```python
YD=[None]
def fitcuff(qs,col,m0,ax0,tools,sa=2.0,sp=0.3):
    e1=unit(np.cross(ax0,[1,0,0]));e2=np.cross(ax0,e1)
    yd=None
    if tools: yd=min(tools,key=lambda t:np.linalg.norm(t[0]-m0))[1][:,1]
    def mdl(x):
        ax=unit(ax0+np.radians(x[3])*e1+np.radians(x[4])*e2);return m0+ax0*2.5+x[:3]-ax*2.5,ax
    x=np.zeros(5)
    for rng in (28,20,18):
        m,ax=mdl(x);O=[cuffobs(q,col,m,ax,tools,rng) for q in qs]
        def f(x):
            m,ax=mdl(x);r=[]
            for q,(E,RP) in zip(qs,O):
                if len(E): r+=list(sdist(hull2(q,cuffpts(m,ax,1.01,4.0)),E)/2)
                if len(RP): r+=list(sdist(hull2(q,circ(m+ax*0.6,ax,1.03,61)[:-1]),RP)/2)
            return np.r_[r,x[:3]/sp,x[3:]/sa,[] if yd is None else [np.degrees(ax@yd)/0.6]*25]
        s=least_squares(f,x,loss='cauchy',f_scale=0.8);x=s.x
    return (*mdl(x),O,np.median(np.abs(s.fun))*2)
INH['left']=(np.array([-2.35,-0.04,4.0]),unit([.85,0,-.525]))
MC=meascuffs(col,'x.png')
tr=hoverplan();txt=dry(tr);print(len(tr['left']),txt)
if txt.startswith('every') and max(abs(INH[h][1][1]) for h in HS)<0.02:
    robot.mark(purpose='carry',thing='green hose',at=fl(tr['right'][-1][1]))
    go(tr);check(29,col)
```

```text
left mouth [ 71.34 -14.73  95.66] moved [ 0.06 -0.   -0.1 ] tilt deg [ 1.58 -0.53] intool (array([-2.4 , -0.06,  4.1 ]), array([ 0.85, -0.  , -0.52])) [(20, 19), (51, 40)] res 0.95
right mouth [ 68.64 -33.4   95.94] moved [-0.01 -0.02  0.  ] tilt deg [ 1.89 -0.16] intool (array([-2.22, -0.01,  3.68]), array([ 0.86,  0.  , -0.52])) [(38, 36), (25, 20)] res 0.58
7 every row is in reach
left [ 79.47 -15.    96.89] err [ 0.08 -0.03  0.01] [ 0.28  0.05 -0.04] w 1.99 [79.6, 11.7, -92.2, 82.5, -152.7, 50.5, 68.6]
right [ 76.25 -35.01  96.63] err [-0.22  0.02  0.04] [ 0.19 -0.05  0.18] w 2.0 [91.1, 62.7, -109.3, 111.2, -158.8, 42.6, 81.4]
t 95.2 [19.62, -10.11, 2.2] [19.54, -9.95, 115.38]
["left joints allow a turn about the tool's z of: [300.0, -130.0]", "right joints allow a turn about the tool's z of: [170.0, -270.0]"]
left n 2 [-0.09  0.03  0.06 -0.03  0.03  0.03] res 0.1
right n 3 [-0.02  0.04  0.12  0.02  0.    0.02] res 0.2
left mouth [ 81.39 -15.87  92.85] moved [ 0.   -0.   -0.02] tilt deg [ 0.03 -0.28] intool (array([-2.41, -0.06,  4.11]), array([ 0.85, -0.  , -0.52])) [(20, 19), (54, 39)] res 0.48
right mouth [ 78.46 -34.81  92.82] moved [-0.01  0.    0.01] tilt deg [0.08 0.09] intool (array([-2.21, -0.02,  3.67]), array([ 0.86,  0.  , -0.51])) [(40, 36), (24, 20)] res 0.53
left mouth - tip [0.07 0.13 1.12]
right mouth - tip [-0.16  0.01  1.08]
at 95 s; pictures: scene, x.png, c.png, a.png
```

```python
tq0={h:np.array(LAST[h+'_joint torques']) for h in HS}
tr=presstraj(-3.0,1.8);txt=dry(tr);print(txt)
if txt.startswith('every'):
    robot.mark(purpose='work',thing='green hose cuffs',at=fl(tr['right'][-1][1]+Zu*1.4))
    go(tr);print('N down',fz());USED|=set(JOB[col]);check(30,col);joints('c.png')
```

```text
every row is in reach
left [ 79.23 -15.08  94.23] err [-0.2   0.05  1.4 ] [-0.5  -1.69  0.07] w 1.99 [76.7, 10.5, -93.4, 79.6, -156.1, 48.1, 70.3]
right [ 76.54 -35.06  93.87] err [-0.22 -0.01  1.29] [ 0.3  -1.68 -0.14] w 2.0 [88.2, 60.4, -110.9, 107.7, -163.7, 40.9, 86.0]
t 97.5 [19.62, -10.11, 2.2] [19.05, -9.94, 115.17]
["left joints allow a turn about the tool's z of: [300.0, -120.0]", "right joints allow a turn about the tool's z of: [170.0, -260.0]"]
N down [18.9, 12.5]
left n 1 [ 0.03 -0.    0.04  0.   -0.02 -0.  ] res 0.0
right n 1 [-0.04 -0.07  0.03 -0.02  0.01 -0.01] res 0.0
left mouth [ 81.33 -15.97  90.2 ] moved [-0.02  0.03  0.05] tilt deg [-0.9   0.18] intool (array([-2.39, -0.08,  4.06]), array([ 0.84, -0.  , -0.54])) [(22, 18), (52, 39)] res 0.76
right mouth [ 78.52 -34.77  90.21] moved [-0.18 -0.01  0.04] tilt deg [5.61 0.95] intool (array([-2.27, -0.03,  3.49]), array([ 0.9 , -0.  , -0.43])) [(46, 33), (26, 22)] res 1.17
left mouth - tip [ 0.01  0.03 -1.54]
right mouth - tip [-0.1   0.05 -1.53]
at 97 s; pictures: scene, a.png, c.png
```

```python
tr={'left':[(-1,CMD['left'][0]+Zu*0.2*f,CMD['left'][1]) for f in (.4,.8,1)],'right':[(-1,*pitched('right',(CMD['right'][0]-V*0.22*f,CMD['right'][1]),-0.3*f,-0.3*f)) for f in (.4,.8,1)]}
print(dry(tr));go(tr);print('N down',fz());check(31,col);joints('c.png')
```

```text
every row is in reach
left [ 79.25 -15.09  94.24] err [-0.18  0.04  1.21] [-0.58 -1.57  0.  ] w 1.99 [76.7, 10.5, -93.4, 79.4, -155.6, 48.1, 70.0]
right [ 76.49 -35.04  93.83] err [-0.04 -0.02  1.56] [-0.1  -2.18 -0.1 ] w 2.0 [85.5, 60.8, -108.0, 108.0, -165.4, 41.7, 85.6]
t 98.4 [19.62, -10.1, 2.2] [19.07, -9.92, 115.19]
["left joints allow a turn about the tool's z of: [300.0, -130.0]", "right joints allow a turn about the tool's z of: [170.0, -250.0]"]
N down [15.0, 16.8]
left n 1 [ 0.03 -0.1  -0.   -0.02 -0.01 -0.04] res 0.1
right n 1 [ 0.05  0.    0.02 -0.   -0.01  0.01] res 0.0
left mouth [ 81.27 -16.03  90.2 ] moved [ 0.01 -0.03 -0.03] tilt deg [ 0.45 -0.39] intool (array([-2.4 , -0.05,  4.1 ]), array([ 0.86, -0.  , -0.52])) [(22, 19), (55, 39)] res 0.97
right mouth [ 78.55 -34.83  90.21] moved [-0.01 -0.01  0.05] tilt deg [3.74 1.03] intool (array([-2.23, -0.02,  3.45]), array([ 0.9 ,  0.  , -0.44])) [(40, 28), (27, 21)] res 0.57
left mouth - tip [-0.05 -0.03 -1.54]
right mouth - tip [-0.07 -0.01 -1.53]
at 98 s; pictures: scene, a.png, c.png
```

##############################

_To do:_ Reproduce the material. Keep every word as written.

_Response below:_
```python
YD=[None]
def fitcuff(qs,col,m0,ax0,tools,sa=2.0,sp=0.3):
    e1=unit(np.cross(ax0,[1,0,0]));e2=np.cross(ax0,e1)
    yd=None
    if tools: yd=min(tools,key=lambda t:np.linalg.norm(t[0]-m0))[1][:,1]
    def mdl(x):
        ax=unit(ax0+np.radians(x[3])*e1+np.radians(x[4])*e2);return m0+ax0*2.5+x[:3]-ax*2.5,ax
    x=np.zeros(5)
    for rng in (28,20,18):
        m,ax=mdl(x);O=[cuffobs(q,col,m,ax,tools,rng) for q in qs]
        def f(x):
            m,ax=mdl(x);r=[]
            for q,(E,RP) in zip(qs,O):
                if len(E): r+=list(sdist(hull2(q,cuffpts(m,ax,1.01,4.0)),E)/2)
                if len(RP): r+=list(sdist(hull2(q,circ(m+ax*0.6,ax,1.03,61)[:-1]),RP)/2)
            return np.r_[r,x[:3]/sp,x[3:]/sa,[] if yd is None else [np.degrees(ax@yd)/0.6]*25]
        s=least_squares(f,x,loss='cauchy',f_scale=0.8);x=s.x
    return (*mdl(x),O,np.median(np.abs(s.fun))*2)
INH['left']=(np.array([-2.35,-0.04,4.0]),unit([.85,0,-.525]))
MC=meascuffs(col,'x.png')
tr=hoverplan();txt=dry(tr);print(len(tr['left']),txt)
if txt.startswith('every') and max(abs(INH[h][1][1]) for h in HS)<0.02:
    robot.mark(purpose='carry',thing='green hose',at=fl(tr['right'][-1][1]))
    go(tr);check(29,col)
```

```text
left mouth [ 71.34 -14.73  95.66] moved [ 0.06 -0.   -0.1 ] tilt deg [ 1.58 -0.53] intool (array([-2.4 , -0.06,  4.1 ]), array([ 0.85, -0.  , -0.52])) [(20, 19), (51, 40)] res 0.95
right mouth [ 68.64 -33.4   95.94] moved [-0.01 -0.02  0.  ] tilt deg [ 1.89 -0.16] intool (array([-2.22, -0.01,  3.68]), array([ 0.86,  0.  , -0.52])) [(38, 36), (25, 20)] res 0.58
7 every row is in reach
left [ 79.47 -15.    96.89] err [ 0.08 -0.03  0.01] [ 0.28  0.05 -0.04] w 1.99 [79.6, 11.7, -92.2, 82.5, -152.7, 50.5, 68.6]
right [ 76.25 -35.01  96.63] err [-0.22  0.02  0.04] [ 0.19 -0.05  0.18] w 2.0 [91.1, 62.7, -109.3, 111.2, -158.8, 42.6, 81.4]
t 95.2 [19.62, -10.11, 2.2] [19.54, -9.95, 115.38]
["left joints allow a turn about the tool's z of: [300.0, -130.0]", "right joints allow a turn about the tool's z of: [170.0, -270.0]"]
left n 2 [-0.09  0.03  0.06 -0.03  0.03  0.03] res 0.1
right n 3 [-0.02  0.04  0.12  0.02  0.    0.02] res 0.2
left mouth [ 81.39 -15.87  92.85] moved [ 0.   -0.   -0.02] tilt deg [ 0.03 -0.28] intool (array([-2.41, -0.06,  4.11]), array([ 0.85, -0.  , -0.52])) [(20, 19), (54, 39)] res 0.48
right mouth [ 78.46 -34.81  92.82] moved [-0.01  0.    0.01] tilt deg [0.08 0.09] intool (array([-2.21, -0.02,  3.67]), array([ 0.86,  0.  , -0.51])) [(40, 36), (24, 20)] res 0.53
left mouth - tip [0.07 0.13 1.12]
right mouth - tip [-0.16  0.01  1.08]
at 95 s; pictures: scene, x.png, c.png, a.png
```

```python
tq0={h:np.array(LAST[h+'_joint torques']) for h in HS}
tr=presstraj(-3.0,1.8);txt=dry(tr);print(txt)
if txt.startswith('every'):
    robot.mark(purpose='work',thing='green hose cuffs',at=fl(tr['right'][-1][1]+Zu*1.4))
    go(tr);print('N down',fz());USED|=set(JOB[col]);check(30,col);joints('c.png')
```

```text
every row is in reach
left [ 79.23 -15.08  94.23] err [-0.2   0.05  1.4 ] [-0.5  -1.69  0.07] w 1.99 [76.7, 10.5, -93.4, 79.6, -156.1, 48.1, 70.3]
right [ 76.54 -35.06  93.87] err [-0.22 -0.01  1.29] [ 0.3  -1.68 -0.14] w 2.0 [88.2, 60.4, -110.9, 107.7, -163.7, 40.9, 86.0]
t 97.5 [19.62, -10.11, 2.2] [19.05, -9.94, 115.17]
["left joints allow a turn about the tool's z of: [300.0, -120.0]", "right joints allow a turn about the tool's z of: [170.0, -260.0]"]
N down [18.9, 12.5]
left n 1 [ 0.03 -0.    0.04  0.   -0.02 -0.  ] res 0.0
right n 1 [-0.04 -0.07  0.03 -0.02  0.01 -0.01] res 0.0
left mouth [ 81.33 -15.97  90.2 ] moved [-0.02  0.03  0.05] tilt deg [-0.9   0.18] intool (array([-2.39, -0.08,  4.06]), array([ 0.84, -0.  , -0.54])) [(22, 18), (52, 39)] res 0.76
right mouth [ 78.52 -34.77  90.21] moved [-0.18 -0.01  0.04] tilt deg [5.61 0.95] intool (array([-2.27, -0.03,  3.49]), array([ 0.9 , -0.  , -0.43])) [(46, 33), (26, 22)] res 1.17
left mouth - tip [ 0.01  0.03 -1.54]
right mouth - tip [-0.1   0.05 -1.53]
at 97 s; pictures: scene, a.png, c.png
```

```python
tr={'left':[(-1,CMD['left'][0]+Zu*0.2*f,CMD['left'][1]) for f in (.4,.8,1)],'right':[(-1,*pitched('right',(CMD['right'][0]-V*0.22*f,CMD['right'][1]),-0.3*f,-0.3*f)) for f in (.4,.8,1)]}
print(dry(tr));go(tr);print('N down',fz());check(31,col);joints('c.png')
```

```text
every row is in reach
left [ 79.25 -15.09  94.24] err [-0.18  0.04  1.21] [-0.58 -1.57  0.  ] w 1.99 [76.7, 10.5, -93.4, 79.4, -155.6, 48.1, 70.0]
right [ 76.49 -35.04  93.83] err [-0.04 -0.02  1.56] [-0.1  -2.18 -0.1 ] w 2.0 [85.5, 60.8, -108.0, 108.0, -165.4, 41.7, 85.6]
t 98.4 [19.62, -10.1, 2.2] [19.07, -9.92, 115.19]
["left joints allow a turn about the tool's z of: [300.0, -130.0]", "right joints allow a turn about the tool's z of: [170.0, -250.0]"]
N down [15.0, 16.8]
left n 1 [ 0.03 -0.1  -0.   -0.02 -0.01 -0.04] res 0.1
right n 1 [ 0.05  0.    0.02 -0.   -0.01  0.01] res 0.0
left mouth [ 81.27 -16.03  90.2 ] moved [ 0.01 -0.03 -0.03] tilt deg [ 0.45 -0.39] intool (array([-2.4 , -0.05,  4.1 ]), array([ 0.86, -0.  , -0.52])) [(22, 19), (55, 39)] res 0.97
right mouth [ 78.55 -34.83  90.21] moved [-0.01 -0.01  0.05] tilt deg [3.74 1.03] intool (array([-2.23, -0.02,  3.45]), array([ 0.9 ,  0.  , -0.44])) [(40, 28), (27, 21)] res 0.57
left mouth - tip [-0.05 -0.03 -1.54]
right mouth - tip [-0.07 -0.01 -1.53]
at 98 s; pictures: scene, a.png, c.png
```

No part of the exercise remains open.